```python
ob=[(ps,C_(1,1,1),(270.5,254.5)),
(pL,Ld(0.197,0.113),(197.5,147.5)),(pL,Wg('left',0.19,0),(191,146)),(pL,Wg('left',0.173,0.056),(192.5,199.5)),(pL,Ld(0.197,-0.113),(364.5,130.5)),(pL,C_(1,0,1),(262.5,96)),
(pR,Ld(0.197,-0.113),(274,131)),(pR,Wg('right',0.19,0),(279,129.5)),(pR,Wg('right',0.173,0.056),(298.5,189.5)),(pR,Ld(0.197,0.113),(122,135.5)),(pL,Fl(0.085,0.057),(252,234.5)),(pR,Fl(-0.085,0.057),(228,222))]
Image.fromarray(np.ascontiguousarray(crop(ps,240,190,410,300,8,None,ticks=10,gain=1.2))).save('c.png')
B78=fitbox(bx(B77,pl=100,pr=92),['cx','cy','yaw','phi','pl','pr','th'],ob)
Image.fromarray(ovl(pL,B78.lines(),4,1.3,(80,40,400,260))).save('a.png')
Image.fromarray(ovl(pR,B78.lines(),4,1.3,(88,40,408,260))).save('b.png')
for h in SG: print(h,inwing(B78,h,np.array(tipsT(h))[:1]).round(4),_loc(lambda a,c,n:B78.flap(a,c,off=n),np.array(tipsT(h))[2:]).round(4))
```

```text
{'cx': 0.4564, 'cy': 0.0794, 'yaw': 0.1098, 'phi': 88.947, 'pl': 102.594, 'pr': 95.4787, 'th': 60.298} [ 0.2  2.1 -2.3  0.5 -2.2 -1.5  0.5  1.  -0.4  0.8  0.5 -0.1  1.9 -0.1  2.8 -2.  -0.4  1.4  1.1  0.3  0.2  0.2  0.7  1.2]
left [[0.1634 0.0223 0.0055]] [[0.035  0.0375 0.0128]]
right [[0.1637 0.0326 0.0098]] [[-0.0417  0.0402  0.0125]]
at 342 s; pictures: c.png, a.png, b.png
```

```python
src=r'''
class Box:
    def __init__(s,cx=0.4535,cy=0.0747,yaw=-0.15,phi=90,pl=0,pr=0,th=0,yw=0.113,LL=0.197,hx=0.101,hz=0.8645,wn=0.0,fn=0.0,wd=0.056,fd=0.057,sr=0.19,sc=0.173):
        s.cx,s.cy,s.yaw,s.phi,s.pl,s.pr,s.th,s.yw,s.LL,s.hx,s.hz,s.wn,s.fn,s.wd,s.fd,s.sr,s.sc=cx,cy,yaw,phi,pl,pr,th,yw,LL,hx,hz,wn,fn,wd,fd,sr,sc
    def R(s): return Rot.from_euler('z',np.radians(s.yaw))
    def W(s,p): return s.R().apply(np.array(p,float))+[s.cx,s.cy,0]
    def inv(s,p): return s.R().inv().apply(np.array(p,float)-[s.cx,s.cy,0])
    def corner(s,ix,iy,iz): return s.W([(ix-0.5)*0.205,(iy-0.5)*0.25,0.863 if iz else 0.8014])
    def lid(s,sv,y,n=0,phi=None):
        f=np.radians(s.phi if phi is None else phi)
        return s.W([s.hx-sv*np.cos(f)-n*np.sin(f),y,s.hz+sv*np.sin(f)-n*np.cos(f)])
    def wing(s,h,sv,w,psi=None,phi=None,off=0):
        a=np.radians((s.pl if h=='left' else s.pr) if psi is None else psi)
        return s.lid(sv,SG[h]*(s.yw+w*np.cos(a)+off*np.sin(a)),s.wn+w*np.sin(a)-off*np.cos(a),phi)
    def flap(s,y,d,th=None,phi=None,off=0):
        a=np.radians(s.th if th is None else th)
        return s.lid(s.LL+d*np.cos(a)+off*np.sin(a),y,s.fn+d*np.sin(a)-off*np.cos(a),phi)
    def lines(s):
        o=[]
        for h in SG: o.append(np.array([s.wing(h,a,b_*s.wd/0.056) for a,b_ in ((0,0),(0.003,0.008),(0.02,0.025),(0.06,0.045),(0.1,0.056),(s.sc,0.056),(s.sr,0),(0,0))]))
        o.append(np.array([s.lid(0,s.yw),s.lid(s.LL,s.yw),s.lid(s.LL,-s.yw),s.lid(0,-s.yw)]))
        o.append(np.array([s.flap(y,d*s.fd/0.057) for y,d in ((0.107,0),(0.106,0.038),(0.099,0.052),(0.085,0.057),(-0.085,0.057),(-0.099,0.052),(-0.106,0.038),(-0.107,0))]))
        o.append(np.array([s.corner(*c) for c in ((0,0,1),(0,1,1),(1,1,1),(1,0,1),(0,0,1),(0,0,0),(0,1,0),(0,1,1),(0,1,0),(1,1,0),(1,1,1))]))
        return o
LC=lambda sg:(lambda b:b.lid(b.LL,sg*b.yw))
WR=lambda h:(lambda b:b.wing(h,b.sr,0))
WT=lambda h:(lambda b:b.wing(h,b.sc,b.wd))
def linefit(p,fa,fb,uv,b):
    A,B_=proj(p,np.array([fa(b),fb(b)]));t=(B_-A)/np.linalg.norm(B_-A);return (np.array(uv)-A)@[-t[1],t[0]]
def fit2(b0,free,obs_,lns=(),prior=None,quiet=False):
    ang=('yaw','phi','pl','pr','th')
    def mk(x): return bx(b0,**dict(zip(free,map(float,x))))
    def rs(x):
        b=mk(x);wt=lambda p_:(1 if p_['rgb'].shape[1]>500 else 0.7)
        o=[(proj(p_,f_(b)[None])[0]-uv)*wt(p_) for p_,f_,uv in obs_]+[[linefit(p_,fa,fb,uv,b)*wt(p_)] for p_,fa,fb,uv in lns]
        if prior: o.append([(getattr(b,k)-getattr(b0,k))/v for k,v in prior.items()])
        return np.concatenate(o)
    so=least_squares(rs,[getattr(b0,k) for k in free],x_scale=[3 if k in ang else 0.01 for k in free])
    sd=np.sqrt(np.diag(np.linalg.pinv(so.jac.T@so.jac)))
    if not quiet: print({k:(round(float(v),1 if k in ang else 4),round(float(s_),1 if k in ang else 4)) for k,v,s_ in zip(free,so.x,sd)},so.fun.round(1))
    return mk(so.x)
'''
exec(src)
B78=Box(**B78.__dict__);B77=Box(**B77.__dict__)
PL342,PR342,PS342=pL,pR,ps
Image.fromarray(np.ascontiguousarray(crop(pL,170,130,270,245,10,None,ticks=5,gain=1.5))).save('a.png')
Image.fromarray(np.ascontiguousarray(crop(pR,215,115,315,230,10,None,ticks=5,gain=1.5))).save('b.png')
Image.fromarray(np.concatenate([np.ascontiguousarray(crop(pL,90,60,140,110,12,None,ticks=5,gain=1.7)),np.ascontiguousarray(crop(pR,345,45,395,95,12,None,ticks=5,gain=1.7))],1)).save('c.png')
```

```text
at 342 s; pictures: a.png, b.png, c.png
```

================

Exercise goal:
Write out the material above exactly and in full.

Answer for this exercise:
```python
ob=[(ps,C_(1,1,1),(270.5,254.5)),
(pL,Ld(0.197,0.113),(197.5,147.5)),(pL,Wg('left',0.19,0),(191,146)),(pL,Wg('left',0.173,0.056),(192.5,199.5)),(pL,Ld(0.197,-0.113),(364.5,130.5)),(pL,C_(1,0,1),(262.5,96)),
(pR,Ld(0.197,-0.113),(274,131)),(pR,Wg('right',0.19,0),(279,129.5)),(pR,Wg('right',0.173,0.056),(298.5,189.5)),(pR,Ld(0.197,0.113),(122,135.5)),(pL,Fl(0.085,0.057),(252,234.5)),(pR,Fl(-0.085,0.057),(228,222))]
Image.fromarray(np.ascontiguousarray(crop(ps,240,190,410,300,8,None,ticks=10,gain=1.2))).save('c.png')
B78=fitbox(bx(B77,pl=100,pr=92),['cx','cy','yaw','phi','pl','pr','th'],ob)
Image.fromarray(ovl(pL,B78.lines(),4,1.3,(80,40,400,260))).save('a.png')
Image.fromarray(ovl(pR,B78.lines(),4,1.3,(88,40,408,260))).save('b.png')
for h in SG: print(h,inwing(B78,h,np.array(tipsT(h))[:1]).round(4),_loc(lambda a,c,n:B78.flap(a,c,off=n),np.array(tipsT(h))[2:]).round(4))
```

```text
{'cx': 0.4564, 'cy': 0.0794, 'yaw': 0.1098, 'phi': 88.947, 'pl': 102.594, 'pr': 95.4787, 'th': 60.298} [ 0.2  2.1 -2.3  0.5 -2.2 -1.5  0.5  1.  -0.4  0.8  0.5 -0.1  1.9 -0.1  2.8 -2.  -0.4  1.4  1.1  0.3  0.2  0.2  0.7  1.2]
left [[0.1634 0.0223 0.0055]] [[0.035  0.0375 0.0128]]
right [[0.1637 0.0326 0.0098]] [[-0.0417  0.0402  0.0125]]
at 342 s; pictures: c.png, a.png, b.png
```

```python
src=r'''
class Box:
    def __init__(s,cx=0.4535,cy=0.0747,yaw=-0.15,phi=90,pl=0,pr=0,th=0,yw=0.113,LL=0.197,hx=0.101,hz=0.8645,wn=0.0,fn=0.0,wd=0.056,fd=0.057,sr=0.19,sc=0.173):
        s.cx,s.cy,s.yaw,s.phi,s.pl,s.pr,s.th,s.yw,s.LL,s.hx,s.hz,s.wn,s.fn,s.wd,s.fd,s.sr,s.sc=cx,cy,yaw,phi,pl,pr,th,yw,LL,hx,hz,wn,fn,wd,fd,sr,sc
    def R(s): return Rot.from_euler('z',np.radians(s.yaw))
    def W(s,p): return s.R().apply(np.array(p,float))+[s.cx,s.cy,0]
    def inv(s,p): return s.R().inv().apply(np.array(p,float)-[s.cx,s.cy,0])
    def corner(s,ix,iy,iz): return s.W([(ix-0.5)*0.205,(iy-0.5)*0.25,0.863 if iz else 0.8014])
    def lid(s,sv,y,n=0,phi=None):
        f=np.radians(s.phi if phi is None else phi)
        return s.W([s.hx-sv*np.cos(f)-n*np.sin(f),y,s.hz+sv*np.sin(f)-n*np.cos(f)])
    def wing(s,h,sv,w,psi=None,phi=None,off=0):
        a=np.radians((s.pl if h=='left' else s.pr) if psi is None else psi)
        return s.lid(sv,SG[h]*(s.yw+w*np.cos(a)+off*np.sin(a)),s.wn+w*np.sin(a)-off*np.cos(a),phi)
    def flap(s,y,d,th=None,phi=None,off=0):
        a=np.radians(s.th if th is None else th)
        return s.lid(s.LL+d*np.cos(a)+off*np.sin(a),y,s.fn+d*np.sin(a)-off*np.cos(a),phi)
    def lines(s):
        o=[]
        for h in SG: o.append(np.array([s.wing(h,a,b_*s.wd/0.056) for a,b_ in ((0,0),(0.003,0.008),(0.02,0.025),(0.06,0.045),(0.1,0.056),(s.sc,0.056),(s.sr,0),(0,0))]))
        o.append(np.array([s.lid(0,s.yw),s.lid(s.LL,s.yw),s.lid(s.LL,-s.yw),s.lid(0,-s.yw)]))
        o.append(np.array([s.flap(y,d*s.fd/0.057) for y,d in ((0.107,0),(0.106,0.038),(0.099,0.052),(0.085,0.057),(-0.085,0.057),(-0.099,0.052),(-0.106,0.038),(-0.107,0))]))
        o.append(np.array([s.corner(*c) for c in ((0,0,1),(0,1,1),(1,1,1),(1,0,1),(0,0,1),(0,0,0),(0,1,0),(0,1,1),(0,1,0),(1,1,0),(1,1,1))]))
        return o
LC=lambda sg:(lambda b:b.lid(b.LL,sg*b.yw))
WR=lambda h:(lambda b:b.wing(h,b.sr,0))
WT=lambda h:(lambda b:b.wing(h,b.sc,b.wd))
def linefit(p,fa,fb,uv,b):
    A,B_=proj(p,np.array([fa(b),fb(b)]));t=(B_-A)/np.linalg.norm(B_-A);return (np.array(uv)-A)@[-t[1],t[0]]
def fit2(b0,free,obs_,lns=(),prior=None,quiet=False):
    ang=('yaw','phi','pl','pr','th')
    def mk(x): return bx(b0,**dict(zip(free,map(float,x))))
    def rs(x):
        b=mk(x);wt=lambda p_:(1 if p_['rgb'].shape[1]>500 else 0.7)
        o=[(proj(p_,f_(b)[None])[0]-uv)*wt(p_) for p_,f_,uv in obs_]+[[linefit(p_,fa,fb,uv,b)*wt(p_)] for p_,fa,fb,uv in lns]
        if prior: o.append([(getattr(b,k)-getattr(b0,k))/v for k,v in prior.items()])
        return np.concatenate(o)
    so=least_squares(rs,[getattr(b0,k) for k in free],x_scale=[3 if k in ang else 0.01 for k in free])
    sd=np.sqrt(np.diag(np.linalg.pinv(so.jac.T@so.jac)))
    if not quiet: print({k:(round(float(v),1 if k in ang else 4),round(float(s_),1 if k in ang else 4)) for k,v,s_ in zip(free,so.x,sd)},so.fun.round(1))
    return mk(so.x)
'''
exec(src)
B78=Box(**B78.__dict__);B77=Box(**B77.__dict__)
PL342,PR342,PS342=pL,pR,ps
Image.fromarray(np.ascontiguousarray(crop(pL,170,130,270,245,10,None,ticks=5,gain=1.5))).save('a.png')
Image.fromarray(np.ascontiguousarray(crop(pR,215,115,315,230,10,None,ticks=5,gain=1.5))).save('b.png')
Image.fromarray(np.concatenate([np.ascontiguousarray(crop(pL,90,60,140,110,12,None,ticks=5,gain=1.7)),np.ascontiguousarray(crop(pR,345,45,395,95,12,None,ticks=5,gain=1.7))],1)).save('c.png')
```

```text
at 342 s; pictures: a.png, b.png, c.png
```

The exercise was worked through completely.